Dr. Heath began the session with a look at how the professional needs of the future are shaping today’s education—or should be. Generation Z, those born after 1996, is constantly connected with smartphones and social media, Dr. Heath said, and they expect constant feedback. This makes these students uniquely qualified to care for patients of the future who expect the same kind of communication and convenience such connectivity often provides.

As for schools of optometry themselves, accreditation standards are making it harder than ever for colleges of optometry to stay competitive. New accreditation rules mean at least 80% of the entering students must be licensed to practice optometry or pass all three parts of the NBEO or the equivalent Canadian registration examination—all within six years of initial matriculation.

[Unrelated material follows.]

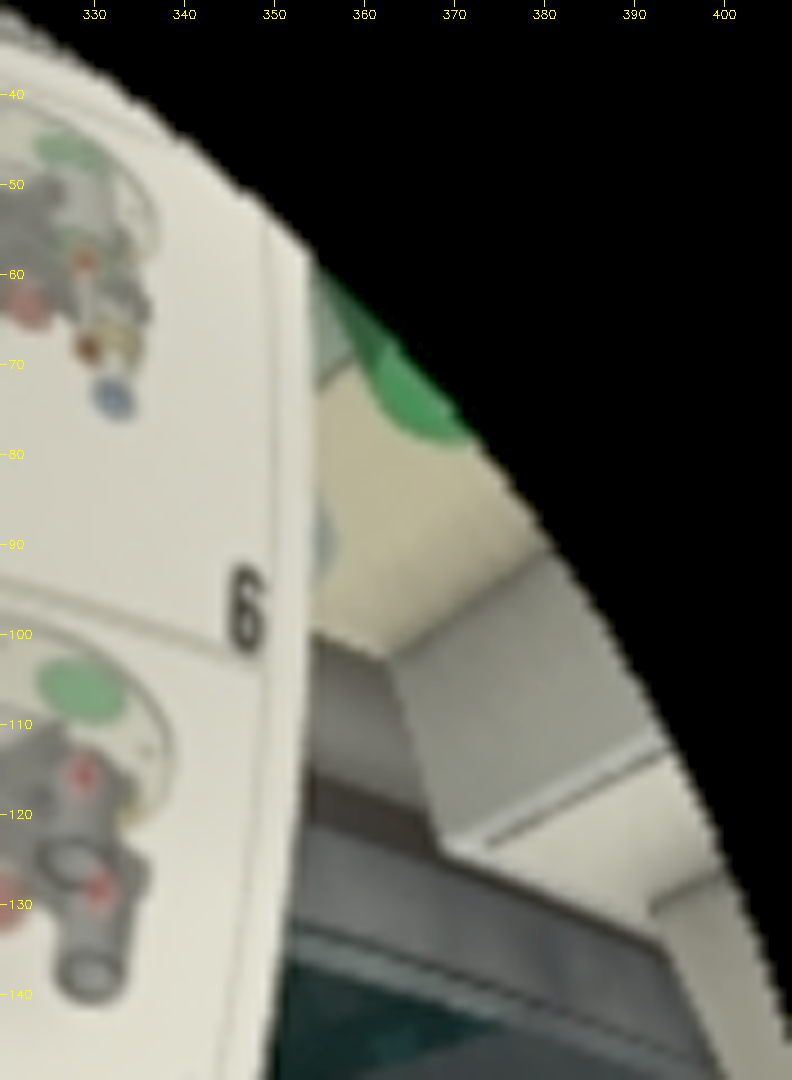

And while everyone is squabbling about whether there are too many optometry schools, bigger concerns are looming.

“We should be more concerned about maintaining the vitality and quality of our profession,” Dr. Heath said. But most of all, “we should be more concerned about understanding and preparing for the future of the health care delivery system and we need to be leaders within the fourth industrial revolution.”

Vast changes are hitting OD practices almost daily, and it’s going to take energetic practitioners to stay afloat. Connectivity with health information exchanges and big data, expanding and enhancing scope of practice and the advent of telemedicine are just a few advances for which ODs must prepare.

Dr. Heath concluded it is necessary for optometry to prepare clinical practice for this fourth revolution and the influx of superintelligence—and optometric education needs to up its game to properly prepare students for the high-tech road ahead.